Treat the inequality like an equation. The only exception is when you multiply/divide both sides by a negative number. Then the inequality reverses.
-4z+8<-27+z
Add 4z and 27 to both sides.
35 < 5z
The "less than or equal" sign can be obtained by pressing your <alt/option> key along with the <comma> key (at least on a Mac). Likewise, the "more than or equal" sign can be obtained by pressing your <alt/option> key along with the <period> key.
3(5+x)≤18
Divide both sides by 3.
5 + x ≤ 6
y/2+5>8
Mulitply both sides by 2.
y + 10 > 16
You should be able to take them from here.
I hope this helps. Thanks for asking.
Sure! Let's break down each problem step by step.
1) y/2 + 5 > 8:
To solve this inequality, we need to isolate the variable (y) on one side of the inequality.
Step 1: Subtract 5 from both sides:
y/2 > 8 - 5
y/2 > 3
Step 2: Multiply both sides by 2 (to cancel out the division):
y > 3 * 2
y > 6
So the solution for this inequality is y > 6.
2) -4z + 8 < -27 + z:
To solve this inequality, we need to gather the variables (z) on one side of the inequality.

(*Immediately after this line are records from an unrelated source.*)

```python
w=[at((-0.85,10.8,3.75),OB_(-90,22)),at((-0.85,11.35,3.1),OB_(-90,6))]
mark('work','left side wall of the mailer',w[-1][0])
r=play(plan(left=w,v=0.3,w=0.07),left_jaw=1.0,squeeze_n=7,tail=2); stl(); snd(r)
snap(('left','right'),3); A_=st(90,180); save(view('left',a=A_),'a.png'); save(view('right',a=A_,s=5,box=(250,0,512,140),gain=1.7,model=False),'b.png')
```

Step 1: Subtract z from both sides:
-4z - z + 8 < -27
Step 2: Combine like terms:
-5z + 8 < -27
Step 3: Subtract 8 from both sides:
-5z + 8 - 8 < -27 - 8
-5z < -35
Step 4: Divide both sides by -5 (Note: since we divide by a negative number, the inequality sign flips):
-5z / -5 > -35 / -5
z > 7
So the solution for this inequality is z > 7.
3) 3(5 + x) <= 18:
To solve this inequality, we need to simplify and isolate the variable (x) on one side of the inequality.
Step 1: Distribute the 3 to the terms inside the parentheses:
15 + 3x <= 18
Step 2: Subtract 15 from both sides:
15 - 15 + 3x <= 18 - 15
3x <= 3
Step 3: Divide both sides by 3:
3x / 3 <= 3 / 3
x <= 1
So the solution for this inequality is x <= 1.
I hope this helps! Let me know if you have any further questions.